That, then, is the question that NeverTrumpers should ask.  To date, NeverTrumpers and Pelosi Democrats have seemed united in thinking that “true conservatism” and “true liberalism” means positions only on the set of issues that they confined themselves to since about 1990 or so, and adherence to the worldview that self-justified ignoring other issues.  McArdle mentions that Jonah Goldberg argues that NeverTrumpers should keep fighting Trump simply to “do the right thing” (her paraphrase).  I like Jonah Goldberg, but honestly, a better euphemism for doubling down on one’s worldview, a worldview which saw none of this coming, is hard to imagine.  The wiser course would be to triangulate and try to see how one’s previous worldview was mistaken and which policies beloved of Trumpers they can come to terms with.  Remember that there is no other way to turn a stampede than to take the lead.

Trende’s question really amounts to one about repairs to the broken Overton Window— whether Trump’s voters will, even after their perceived best hope of realizing them is gone, surrender the issues that 2016 liberated or the ambition that Trump awoke.  It seems clear that they will not.  McArdle has often written about path dependence.  We are now in the middle of it.  If NeverTrumpers want to get rid of the man– and I can certainly understand that– I think they’re going to have to surrender the hope of controlling the issues, and instead begin the work of finding someone who can convince the Republican base that he or she can be as effective as Trump has been, without Trump’s manifold flaws, excrescences and sins.

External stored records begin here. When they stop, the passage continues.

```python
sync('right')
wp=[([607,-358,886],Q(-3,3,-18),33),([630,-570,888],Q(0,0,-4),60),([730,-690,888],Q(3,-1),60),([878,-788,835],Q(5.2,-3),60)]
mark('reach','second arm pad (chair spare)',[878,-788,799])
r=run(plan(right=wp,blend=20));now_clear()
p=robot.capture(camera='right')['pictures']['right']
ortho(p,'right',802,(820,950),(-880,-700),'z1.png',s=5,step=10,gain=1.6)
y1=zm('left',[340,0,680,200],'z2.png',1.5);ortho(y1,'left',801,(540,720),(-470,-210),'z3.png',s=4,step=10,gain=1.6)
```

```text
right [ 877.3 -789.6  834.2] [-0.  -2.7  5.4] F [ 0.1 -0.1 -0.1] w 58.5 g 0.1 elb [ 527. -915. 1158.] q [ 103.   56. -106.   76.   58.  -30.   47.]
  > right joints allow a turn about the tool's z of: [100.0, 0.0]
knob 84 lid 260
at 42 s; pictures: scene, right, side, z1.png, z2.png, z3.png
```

TL; DR: The issues that Trump’s supporters wanted to talk about are not going away, so NeverTrumpers should adjust accordingly.

An open Election-Day letter to the Left

In writing about politics, I always try to imagine how my writing will read if the current political situation– regardless of which side currently holds power– is reversed, and to write accordingly.  That consideration doesn’t affect today’s open letter to the Left, whose main party I expect will most likely at least take the House in today’s elections.

Dear Left,

This is something you won’t want to hear, especially on a day like today.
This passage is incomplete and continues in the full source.